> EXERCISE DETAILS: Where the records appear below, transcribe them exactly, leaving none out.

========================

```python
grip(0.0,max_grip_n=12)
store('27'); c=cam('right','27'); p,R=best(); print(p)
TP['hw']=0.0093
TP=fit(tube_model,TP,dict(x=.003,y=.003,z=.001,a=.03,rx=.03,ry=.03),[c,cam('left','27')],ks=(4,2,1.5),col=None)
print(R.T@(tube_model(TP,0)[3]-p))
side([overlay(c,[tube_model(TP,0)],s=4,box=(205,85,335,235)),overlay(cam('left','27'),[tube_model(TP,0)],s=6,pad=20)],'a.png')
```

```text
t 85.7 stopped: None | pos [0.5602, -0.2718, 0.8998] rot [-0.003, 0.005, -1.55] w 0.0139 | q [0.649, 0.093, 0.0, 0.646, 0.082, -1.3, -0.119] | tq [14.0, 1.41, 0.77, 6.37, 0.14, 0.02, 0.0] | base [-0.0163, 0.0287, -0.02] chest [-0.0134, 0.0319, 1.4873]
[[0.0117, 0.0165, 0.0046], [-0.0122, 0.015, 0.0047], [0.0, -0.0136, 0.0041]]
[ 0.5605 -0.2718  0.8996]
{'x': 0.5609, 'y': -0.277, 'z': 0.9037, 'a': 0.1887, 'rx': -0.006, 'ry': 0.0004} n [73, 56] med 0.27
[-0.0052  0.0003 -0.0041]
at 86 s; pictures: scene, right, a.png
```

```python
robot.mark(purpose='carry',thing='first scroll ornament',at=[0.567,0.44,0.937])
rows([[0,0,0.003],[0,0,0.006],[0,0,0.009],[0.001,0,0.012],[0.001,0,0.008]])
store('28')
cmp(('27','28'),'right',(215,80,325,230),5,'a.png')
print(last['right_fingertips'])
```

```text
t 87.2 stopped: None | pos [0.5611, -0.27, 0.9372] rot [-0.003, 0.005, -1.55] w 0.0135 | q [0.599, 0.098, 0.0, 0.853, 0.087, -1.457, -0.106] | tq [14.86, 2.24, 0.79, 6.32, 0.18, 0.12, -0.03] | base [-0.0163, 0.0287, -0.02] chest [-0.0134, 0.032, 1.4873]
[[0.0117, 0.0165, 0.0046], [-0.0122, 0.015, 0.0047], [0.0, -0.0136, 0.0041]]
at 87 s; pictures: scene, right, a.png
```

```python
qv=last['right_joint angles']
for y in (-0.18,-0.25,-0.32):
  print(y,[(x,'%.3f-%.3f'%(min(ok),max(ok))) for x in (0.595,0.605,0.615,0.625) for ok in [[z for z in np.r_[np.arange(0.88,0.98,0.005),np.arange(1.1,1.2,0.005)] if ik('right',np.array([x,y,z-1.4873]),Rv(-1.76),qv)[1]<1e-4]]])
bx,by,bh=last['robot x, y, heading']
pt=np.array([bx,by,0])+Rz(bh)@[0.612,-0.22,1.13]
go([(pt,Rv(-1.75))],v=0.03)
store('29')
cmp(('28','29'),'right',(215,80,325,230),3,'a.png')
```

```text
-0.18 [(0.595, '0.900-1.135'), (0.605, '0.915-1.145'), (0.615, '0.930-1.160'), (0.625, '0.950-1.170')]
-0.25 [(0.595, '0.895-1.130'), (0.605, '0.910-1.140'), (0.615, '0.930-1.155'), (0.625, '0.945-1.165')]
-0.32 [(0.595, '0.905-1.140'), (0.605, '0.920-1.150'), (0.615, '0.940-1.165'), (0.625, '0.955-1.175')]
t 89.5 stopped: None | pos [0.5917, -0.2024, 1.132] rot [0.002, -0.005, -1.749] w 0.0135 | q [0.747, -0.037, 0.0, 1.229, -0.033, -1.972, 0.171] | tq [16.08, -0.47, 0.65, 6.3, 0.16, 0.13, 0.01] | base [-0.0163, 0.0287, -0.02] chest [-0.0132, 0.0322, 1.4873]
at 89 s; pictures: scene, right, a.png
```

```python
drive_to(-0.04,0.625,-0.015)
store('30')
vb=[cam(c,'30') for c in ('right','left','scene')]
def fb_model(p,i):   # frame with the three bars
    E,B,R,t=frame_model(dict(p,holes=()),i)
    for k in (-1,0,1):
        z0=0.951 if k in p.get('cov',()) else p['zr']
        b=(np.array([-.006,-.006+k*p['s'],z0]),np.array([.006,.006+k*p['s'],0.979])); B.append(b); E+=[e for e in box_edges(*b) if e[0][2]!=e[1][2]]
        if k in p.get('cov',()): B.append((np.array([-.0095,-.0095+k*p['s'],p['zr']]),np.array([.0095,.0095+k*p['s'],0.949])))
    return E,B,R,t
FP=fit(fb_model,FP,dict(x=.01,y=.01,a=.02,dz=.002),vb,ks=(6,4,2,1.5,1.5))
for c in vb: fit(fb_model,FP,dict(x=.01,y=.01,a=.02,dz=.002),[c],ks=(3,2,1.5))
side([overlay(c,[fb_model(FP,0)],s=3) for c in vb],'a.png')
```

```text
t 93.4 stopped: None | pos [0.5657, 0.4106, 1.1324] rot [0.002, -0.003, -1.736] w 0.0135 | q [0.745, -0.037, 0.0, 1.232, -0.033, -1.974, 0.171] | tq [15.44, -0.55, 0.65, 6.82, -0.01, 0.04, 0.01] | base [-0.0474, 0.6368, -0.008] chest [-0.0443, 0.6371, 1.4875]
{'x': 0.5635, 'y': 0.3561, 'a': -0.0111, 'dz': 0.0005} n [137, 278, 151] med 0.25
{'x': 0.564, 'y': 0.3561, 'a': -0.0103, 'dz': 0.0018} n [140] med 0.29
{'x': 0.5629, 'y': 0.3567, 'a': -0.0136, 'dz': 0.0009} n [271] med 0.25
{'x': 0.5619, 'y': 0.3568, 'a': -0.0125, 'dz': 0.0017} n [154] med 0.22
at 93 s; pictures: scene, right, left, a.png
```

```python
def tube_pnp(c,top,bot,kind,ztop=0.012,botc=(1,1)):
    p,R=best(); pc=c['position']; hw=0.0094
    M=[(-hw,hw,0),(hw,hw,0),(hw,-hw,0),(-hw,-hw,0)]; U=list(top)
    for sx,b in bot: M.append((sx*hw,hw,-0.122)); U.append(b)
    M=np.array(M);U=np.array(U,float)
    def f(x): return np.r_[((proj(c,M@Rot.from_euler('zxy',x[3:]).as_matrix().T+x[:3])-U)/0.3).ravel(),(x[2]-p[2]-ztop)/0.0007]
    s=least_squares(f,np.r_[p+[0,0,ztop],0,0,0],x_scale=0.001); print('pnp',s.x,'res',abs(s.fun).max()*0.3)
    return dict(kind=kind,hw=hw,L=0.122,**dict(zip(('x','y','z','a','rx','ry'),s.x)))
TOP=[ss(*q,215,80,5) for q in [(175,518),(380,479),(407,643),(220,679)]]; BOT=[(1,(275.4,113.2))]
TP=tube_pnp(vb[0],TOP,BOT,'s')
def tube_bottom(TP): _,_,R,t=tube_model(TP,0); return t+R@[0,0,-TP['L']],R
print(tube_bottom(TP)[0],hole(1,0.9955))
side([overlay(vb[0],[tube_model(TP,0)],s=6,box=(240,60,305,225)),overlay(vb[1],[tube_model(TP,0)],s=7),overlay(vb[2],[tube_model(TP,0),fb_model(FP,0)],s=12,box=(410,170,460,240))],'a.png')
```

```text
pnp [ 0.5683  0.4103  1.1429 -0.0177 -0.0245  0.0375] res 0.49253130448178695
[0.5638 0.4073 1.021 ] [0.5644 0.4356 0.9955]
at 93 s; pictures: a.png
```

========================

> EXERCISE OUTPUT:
```python
grip(0.0,max_grip_n=12)
store('27'); c=cam('right','27'); p,R=best(); print(p)
TP['hw']=0.0093
TP=fit(tube_model,TP,dict(x=.003,y=.003,z=.001,a=.03,rx=.03,ry=.03),[c,cam('left','27')],ks=(4,2,1.5),col=None)
print(R.T@(tube_model(TP,0)[3]-p))
side([overlay(c,[tube_model(TP,0)],s=4,box=(205,85,335,235)),overlay(cam('left','27'),[tube_model(TP,0)],s=6,pad=20)],'a.png')
```

```text
t 85.7 stopped: None | pos [0.5602, -0.2718, 0.8998] rot [-0.003, 0.005, -1.55] w 0.0139 | q [0.649, 0.093, 0.0, 0.646, 0.082, -1.3, -0.119] | tq [14.0, 1.41, 0.77, 6.37, 0.14, 0.02, 0.0] | base [-0.0163, 0.0287, -0.02] chest [-0.0134, 0.0319, 1.4873]
[[0.0117, 0.0165, 0.0046], [-0.0122, 0.015, 0.0047], [0.0, -0.0136, 0.0041]]
[ 0.5605 -0.2718  0.8996]
{'x': 0.5609, 'y': -0.277, 'z': 0.9037, 'a': 0.1887, 'rx': -0.006, 'ry': 0.0004} n [73, 56] med 0.27
[-0.0052  0.0003 -0.0041]
at 86 s; pictures: scene, right, a.png
```

```python
robot.mark(purpose='carry',thing='first scroll ornament',at=[0.567,0.44,0.937])
rows([[0,0,0.003],[0,0,0.006],[0,0,0.009],[0.001,0,0.012],[0.001,0,0.008]])
store('28')
cmp(('27','28'),'right',(215,80,325,230),5,'a.png')
print(last['right_fingertips'])
```

```text
t 87.2 stopped: None | pos [0.5611, -0.27, 0.9372] rot [-0.003, 0.005, -1.55] w 0.0135 | q [0.599, 0.098, 0.0, 0.853, 0.087, -1.457, -0.106] | tq [14.86, 2.24, 0.79, 6.32, 0.18, 0.12, -0.03] | base [-0.0163, 0.0287, -0.02] chest [-0.0134, 0.032, 1.4873]
[[0.0117, 0.0165, 0.0046], [-0.0122, 0.015, 0.0047], [0.0, -0.0136, 0.0041]]
at 87 s; pictures: scene, right, a.png
```

```python
qv=last['right_joint angles']
for y in (-0.18,-0.25,-0.32):
  print(y,[(x,'%.3f-%.3f'%(min(ok),max(ok))) for x in (0.595,0.605,0.615,0.625) for ok in [[z for z in np.r_[np.arange(0.88,0.98,0.005),np.arange(1.1,1.2,0.005)] if ik('right',np.array([x,y,z-1.4873]),Rv(-1.76),qv)[1]<1e-4]]])
bx,by,bh=last['robot x, y, heading']
pt=np.array([bx,by,0])+Rz(bh)@[0.612,-0.22,1.13]
go([(pt,Rv(-1.75))],v=0.03)
store('29')
cmp(('28','29'),'right',(215,80,325,230),3,'a.png')
```

```text
-0.18 [(0.595, '0.900-1.135'), (0.605, '0.915-1.145'), (0.615, '0.930-1.160'), (0.625, '0.950-1.170')]
-0.25 [(0.595, '0.895-1.130'), (0.605, '0.910-1.140'), (0.615, '0.930-1.155'), (0.625, '0.945-1.165')]
-0.32 [(0.595, '0.905-1.140'), (0.605, '0.920-1.150'), (0.615, '0.940-1.165'), (0.625, '0.955-1.175')]
t 89.5 stopped: None | pos [0.5917, -0.2024, 1.132] rot [0.002, -0.005, -1.749] w 0.0135 | q [0.747, -0.037, 0.0, 1.229, -0.033, -1.972, 0.171] | tq [16.08, -0.47, 0.65, 6.3, 0.16, 0.13, 0.01] | base [-0.0163, 0.0287, -0.02] chest [-0.0132, 0.0322, 1.4873]
at 89 s; pictures: scene, right, a.png
```

```python
drive_to(-0.04,0.625,-0.015)
store('30')
vb=[cam(c,'30') for c in ('right','left','scene')]
def fb_model(p,i):   # frame with the three bars
    E,B,R,t=frame_model(dict(p,holes=()),i)
    for k in (-1,0,1):
        z0=0.951 if k in p.get('cov',()) else p['zr']
        b=(np.array([-.006,-.006+k*p['s'],z0]),np.array([.006,.006+k*p['s'],0.979])); B.append(b); E+=[e for e in box_edges(*b) if e[0][2]!=e[1][2]]
        if k in p.get('cov',()): B.append((np.array([-.0095,-.0095+k*p['s'],p['zr']]),np.array([.0095,.0095+k*p['s'],0.949])))
    return E,B,R,t
FP=fit(fb_model,FP,dict(x=.01,y=.01,a=.02,dz=.002),vb,ks=(6,4,2,1.5,1.5))
for c in vb: fit(fb_model,FP,dict(x=.01,y=.01,a=.02,dz=.002),[c],ks=(3,2,1.5))
side([overlay(c,[fb_model(FP,0)],s=3) for c in vb],'a.png')
```

```text
t 93.4 stopped: None | pos [0.5657, 0.4106, 1.1324] rot [0.002, -0.003, -1.736] w 0.0135 | q [0.745, -0.037, 0.0, 1.232, -0.033, -1.974, 0.171] | tq [15.44, -0.55, 0.65, 6.82, -0.01, 0.04, 0.01] | base [-0.0474, 0.6368, -0.008] chest [-0.0443, 0.6371, 1.4875]
{'x': 0.5635, 'y': 0.3561, 'a': -0.0111, 'dz': 0.0005} n [137, 278, 151] med 0.25
{'x': 0.564, 'y': 0.3561, 'a': -0.0103, 'dz': 0.0018} n [140] med 0.29
{'x': 0.5629, 'y': 0.3567, 'a': -0.0136, 'dz': 0.0009} n [271] med 0.25
{'x': 0.5619, 'y': 0.3568, 'a': -0.0125, 'dz': 0.0017} n [154] med 0.22
at 93 s; pictures: scene, right, left, a.png
```

```python
def tube_pnp(c,top,bot,kind,ztop=0.012,botc=(1,1)):
    p,R=best(); pc=c['position']; hw=0.0094
    M=[(-hw,hw,0),(hw,hw,0),(hw,-hw,0),(-hw,-hw,0)]; U=list(top)
    for sx,b in bot: M.append((sx*hw,hw,-0.122)); U.append(b)
    M=np.array(M);U=np.array(U,float)
    def f(x): return np.r_[((proj(c,M@Rot.from_euler('zxy',x[3:]).as_matrix().T+x[:3])-U)/0.3).ravel(),(x[2]-p[2]-ztop)/0.0007]
    s=least_squares(f,np.r_[p+[0,0,ztop],0,0,0],x_scale=0.001); print('pnp',s.x,'res',abs(s.fun).max()*0.3)
    return dict(kind=kind,hw=hw,L=0.122,**dict(zip(('x','y','z','a','rx','ry'),s.x)))
TOP=[ss(*q,215,80,5) for q in [(175,518),(380,479),(407,643),(220,679)]]; BOT=[(1,(275.4,113.2))]
TP=tube_pnp(vb[0],TOP,BOT,'s')
def tube_bottom(TP): _,_,R,t=tube_model(TP,0); return t+R@[0,0,-TP['L']],R
print(tube_bottom(TP)[0],hole(1,0.9955))
side([overlay(vb[0],[tube_model(TP,0)],s=6,box=(240,60,305,225)),overlay(vb[1],[tube_model(TP,0)],s=7),overlay(vb[2],[tube_model(TP,0),fb_model(FP,0)],s=12,box=(410,170,460,240))],'a.png')
```

```text
pnp [ 0.5683  0.4103  1.1429 -0.0177 -0.0245  0.0375] res 0.49253130448178695
[0.5638 0.4073 1.021 ] [0.5644 0.4356 0.9955]
at 93 s; pictures: a.png
```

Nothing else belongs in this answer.